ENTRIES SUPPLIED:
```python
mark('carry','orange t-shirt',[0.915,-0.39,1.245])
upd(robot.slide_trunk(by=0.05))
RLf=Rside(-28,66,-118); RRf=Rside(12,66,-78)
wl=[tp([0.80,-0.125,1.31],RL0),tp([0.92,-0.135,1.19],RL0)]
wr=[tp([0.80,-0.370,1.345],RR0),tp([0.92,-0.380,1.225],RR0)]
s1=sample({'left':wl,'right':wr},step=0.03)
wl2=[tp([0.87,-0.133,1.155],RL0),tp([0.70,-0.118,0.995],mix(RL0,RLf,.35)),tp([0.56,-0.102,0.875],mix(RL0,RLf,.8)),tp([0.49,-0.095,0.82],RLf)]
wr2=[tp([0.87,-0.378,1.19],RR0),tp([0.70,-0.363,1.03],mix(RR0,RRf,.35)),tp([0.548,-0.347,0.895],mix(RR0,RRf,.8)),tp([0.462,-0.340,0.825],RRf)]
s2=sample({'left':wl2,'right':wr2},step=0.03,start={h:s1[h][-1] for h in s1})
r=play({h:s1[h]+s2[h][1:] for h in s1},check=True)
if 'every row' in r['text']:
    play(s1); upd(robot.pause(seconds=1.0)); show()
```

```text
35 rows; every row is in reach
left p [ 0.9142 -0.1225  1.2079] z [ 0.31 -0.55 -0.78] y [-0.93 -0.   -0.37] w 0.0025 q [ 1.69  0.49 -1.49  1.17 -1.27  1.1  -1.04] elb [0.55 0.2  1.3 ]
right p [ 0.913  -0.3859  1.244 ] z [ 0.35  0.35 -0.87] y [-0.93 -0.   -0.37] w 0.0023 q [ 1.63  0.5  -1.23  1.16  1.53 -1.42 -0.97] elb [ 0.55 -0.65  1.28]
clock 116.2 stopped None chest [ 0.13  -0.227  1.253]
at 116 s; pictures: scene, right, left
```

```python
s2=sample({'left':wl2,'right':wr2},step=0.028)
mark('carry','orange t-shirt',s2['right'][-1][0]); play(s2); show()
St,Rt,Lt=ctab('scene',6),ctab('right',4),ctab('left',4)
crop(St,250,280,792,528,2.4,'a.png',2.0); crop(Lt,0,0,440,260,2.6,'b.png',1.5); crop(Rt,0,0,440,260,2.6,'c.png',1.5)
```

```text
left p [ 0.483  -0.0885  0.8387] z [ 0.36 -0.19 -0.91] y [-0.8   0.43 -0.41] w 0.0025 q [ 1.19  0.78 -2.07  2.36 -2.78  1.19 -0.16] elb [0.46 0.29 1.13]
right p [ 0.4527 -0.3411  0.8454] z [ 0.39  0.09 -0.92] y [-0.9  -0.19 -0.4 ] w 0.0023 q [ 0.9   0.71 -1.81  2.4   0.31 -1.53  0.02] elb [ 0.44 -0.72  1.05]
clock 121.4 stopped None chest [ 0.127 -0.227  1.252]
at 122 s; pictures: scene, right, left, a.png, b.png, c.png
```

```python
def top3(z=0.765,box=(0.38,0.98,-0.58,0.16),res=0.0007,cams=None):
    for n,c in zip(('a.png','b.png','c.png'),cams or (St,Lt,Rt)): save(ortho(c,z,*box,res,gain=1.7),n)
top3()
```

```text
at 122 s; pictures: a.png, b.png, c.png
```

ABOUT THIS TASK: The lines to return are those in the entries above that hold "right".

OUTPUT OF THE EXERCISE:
s1=sample({'left':wl,'right':wr},step=0.03)
s2=sample({'left':wl2,'right':wr2},step=0.03,start={h:s1[h][-1] for h in s1})
right p [ 0.913  -0.3859  1.244 ] z [ 0.35  0.35 -0.87] y [-0.93 -0.   -0.37] w 0.0023 q [ 1.63  0.5  -1.23  1.16  1.53 -1.42 -0.97] elb [ 0.55 -0.65  1.28]
at 116 s; pictures: scene, right, left
s2=sample({'left':wl2,'right':wr2},step=0.028)
mark('carry','orange t-shirt',s2['right'][-1][0]); play(s2); show()
St,Rt,Lt=ctab('scene',6),ctab('right',4),ctab('left',4)
right p [ 0.4527 -0.3411  0.8454] z [ 0.39  0.09 -0.92] y [-0.9  -0.19 -0.4 ] w 0.0023 q [ 0.9   0.71 -1.81  2.4   0.31 -1.53  0.02] elb [ 0.44 -0.72  1.05]
at 122 s; pictures: scene, right, left, a.png, b.png, c.png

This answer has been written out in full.